Jan 29, 2014

Unleashed Tongue

I love my dog. Okay, sometimes I don't. She's kind of a big, untrained nuisance. Taking her on walks is impossible without her choke collar. Without accountability around her neck, she would take off, dragging me across grass and concrete alike. I've tried to train her, but she's just a big, overgrown puppy. Forever young...and annoying. Still, how can you not love this face?

My dog reminds me of my tongue. When I wear my Wife hat, I feel like I'm the lead in Shakespeare's Taming of the Shrew, but in my case, the production is called, Taming of the Tongue. James 3:8 says no human can tame the tongue, and oh, do I agree! The day I found out my husband's love language was words of affirmation, I knew I was in for a life-long lesson. While growing up, I saw words used as weapons. My father had a terrible tongue. Yes, he cussed like a sailor, but it was more than that. He knew exactly what words to say to cut the spirit. Fortunately, he had only wonderful, uplifting words for me. But monkey see, monkey do, right? I learned quickly how to use my tongue to harm instead of heal.

Now, almost ten years into my marriage, I'm still making gigantic messes. Just a couple days ago, I dropped an atomic bomb of nasty words on my hubby's head. I tore him down when my job is to build him up. For whatever reason, I have more difficulty biting my tongue when with the people I love most than anyone else.

Silence is often key. Proverbs 10:19, 11:12, 17:28 all say that holding our tongue is a wise move. Psalm often compares our tongue to that of a sword. Thank God His word is a sharper sword that can cut out our rotten parts, including our tongues. I bumped into a verse that really hit home for me. Psalm 4:4 says, "Don't sin by letting anger control you. Think about it overnight and remain silent" (NLT, emphasis mine). 

I'm sure you've all heard this analogy some time during your upbringing, whether in church, home or school, but the illustration is so true, I can't resist using it.
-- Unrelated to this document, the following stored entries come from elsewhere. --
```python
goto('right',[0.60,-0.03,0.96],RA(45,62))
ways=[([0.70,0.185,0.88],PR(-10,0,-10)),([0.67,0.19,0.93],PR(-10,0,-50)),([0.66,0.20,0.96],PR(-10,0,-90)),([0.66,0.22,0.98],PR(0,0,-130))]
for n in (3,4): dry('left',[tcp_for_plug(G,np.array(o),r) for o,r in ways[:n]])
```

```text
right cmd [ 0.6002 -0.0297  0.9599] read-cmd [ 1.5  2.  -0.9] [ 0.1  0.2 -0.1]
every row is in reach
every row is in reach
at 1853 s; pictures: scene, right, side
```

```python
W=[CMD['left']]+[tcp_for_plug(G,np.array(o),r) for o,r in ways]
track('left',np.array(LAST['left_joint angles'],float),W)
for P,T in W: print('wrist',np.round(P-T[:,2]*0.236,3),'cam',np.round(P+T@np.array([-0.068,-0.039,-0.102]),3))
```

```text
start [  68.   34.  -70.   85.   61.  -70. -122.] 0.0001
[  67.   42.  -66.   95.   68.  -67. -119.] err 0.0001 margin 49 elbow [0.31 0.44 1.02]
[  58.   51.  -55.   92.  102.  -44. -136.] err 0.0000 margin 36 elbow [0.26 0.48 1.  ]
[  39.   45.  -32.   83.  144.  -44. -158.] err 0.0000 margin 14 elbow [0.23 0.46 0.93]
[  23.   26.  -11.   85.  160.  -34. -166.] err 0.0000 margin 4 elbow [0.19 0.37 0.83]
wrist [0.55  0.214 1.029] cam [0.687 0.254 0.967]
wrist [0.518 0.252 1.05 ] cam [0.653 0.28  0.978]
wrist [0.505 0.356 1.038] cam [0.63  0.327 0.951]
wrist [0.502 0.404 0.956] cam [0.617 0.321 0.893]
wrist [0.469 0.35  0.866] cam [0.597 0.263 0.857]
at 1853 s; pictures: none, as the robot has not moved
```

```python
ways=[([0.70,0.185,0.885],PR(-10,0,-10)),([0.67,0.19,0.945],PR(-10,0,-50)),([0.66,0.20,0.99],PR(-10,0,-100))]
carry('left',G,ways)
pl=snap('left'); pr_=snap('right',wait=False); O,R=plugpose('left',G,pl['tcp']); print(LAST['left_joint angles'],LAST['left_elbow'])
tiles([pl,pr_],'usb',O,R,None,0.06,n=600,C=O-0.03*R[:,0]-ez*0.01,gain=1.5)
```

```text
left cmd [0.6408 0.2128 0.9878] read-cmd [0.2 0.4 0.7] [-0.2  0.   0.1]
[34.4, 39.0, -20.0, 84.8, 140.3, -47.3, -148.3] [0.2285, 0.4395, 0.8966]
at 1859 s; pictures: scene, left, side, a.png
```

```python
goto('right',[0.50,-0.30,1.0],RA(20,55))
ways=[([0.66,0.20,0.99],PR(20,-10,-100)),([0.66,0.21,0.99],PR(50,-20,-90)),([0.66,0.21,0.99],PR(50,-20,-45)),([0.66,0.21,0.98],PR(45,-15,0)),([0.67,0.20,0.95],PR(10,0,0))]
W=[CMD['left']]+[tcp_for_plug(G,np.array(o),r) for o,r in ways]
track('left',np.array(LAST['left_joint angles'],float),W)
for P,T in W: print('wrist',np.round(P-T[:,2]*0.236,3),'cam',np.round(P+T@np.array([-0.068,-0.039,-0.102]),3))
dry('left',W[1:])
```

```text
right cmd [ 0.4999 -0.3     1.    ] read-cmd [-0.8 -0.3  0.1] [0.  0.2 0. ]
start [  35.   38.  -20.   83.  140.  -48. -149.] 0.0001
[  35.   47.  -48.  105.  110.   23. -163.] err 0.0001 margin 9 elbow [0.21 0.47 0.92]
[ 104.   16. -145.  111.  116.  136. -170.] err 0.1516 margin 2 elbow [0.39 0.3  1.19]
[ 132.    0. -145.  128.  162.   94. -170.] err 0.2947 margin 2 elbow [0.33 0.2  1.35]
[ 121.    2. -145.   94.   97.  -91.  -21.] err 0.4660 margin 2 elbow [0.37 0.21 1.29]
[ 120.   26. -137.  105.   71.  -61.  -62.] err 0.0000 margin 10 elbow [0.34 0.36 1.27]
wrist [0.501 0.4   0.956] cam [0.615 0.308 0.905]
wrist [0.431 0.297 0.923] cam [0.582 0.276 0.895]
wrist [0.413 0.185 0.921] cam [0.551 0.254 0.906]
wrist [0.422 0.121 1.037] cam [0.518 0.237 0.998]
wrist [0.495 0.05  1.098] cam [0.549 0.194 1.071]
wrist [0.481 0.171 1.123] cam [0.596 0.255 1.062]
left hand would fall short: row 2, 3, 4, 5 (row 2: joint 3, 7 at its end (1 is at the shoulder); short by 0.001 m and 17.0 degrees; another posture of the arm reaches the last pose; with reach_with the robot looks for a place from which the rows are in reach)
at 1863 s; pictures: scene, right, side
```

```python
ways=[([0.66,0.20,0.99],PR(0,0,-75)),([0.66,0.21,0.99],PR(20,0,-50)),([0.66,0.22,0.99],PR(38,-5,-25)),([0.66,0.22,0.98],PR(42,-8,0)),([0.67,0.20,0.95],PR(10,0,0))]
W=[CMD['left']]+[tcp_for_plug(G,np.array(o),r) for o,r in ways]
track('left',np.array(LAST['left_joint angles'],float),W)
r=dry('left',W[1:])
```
Words are like toothpaste.
Once squeezed out, there's no squeezing them back in.

To end, I choose lyrics from an ageless children's song:
"Oh, be careful little mouth what you say. Oh, be careful little mouth what you say. For the Father up above is looking down with love, so be careful little mouth what you say."

Hats off to you, my friend. I will write again, but until then...
hang on to your hat! ;-)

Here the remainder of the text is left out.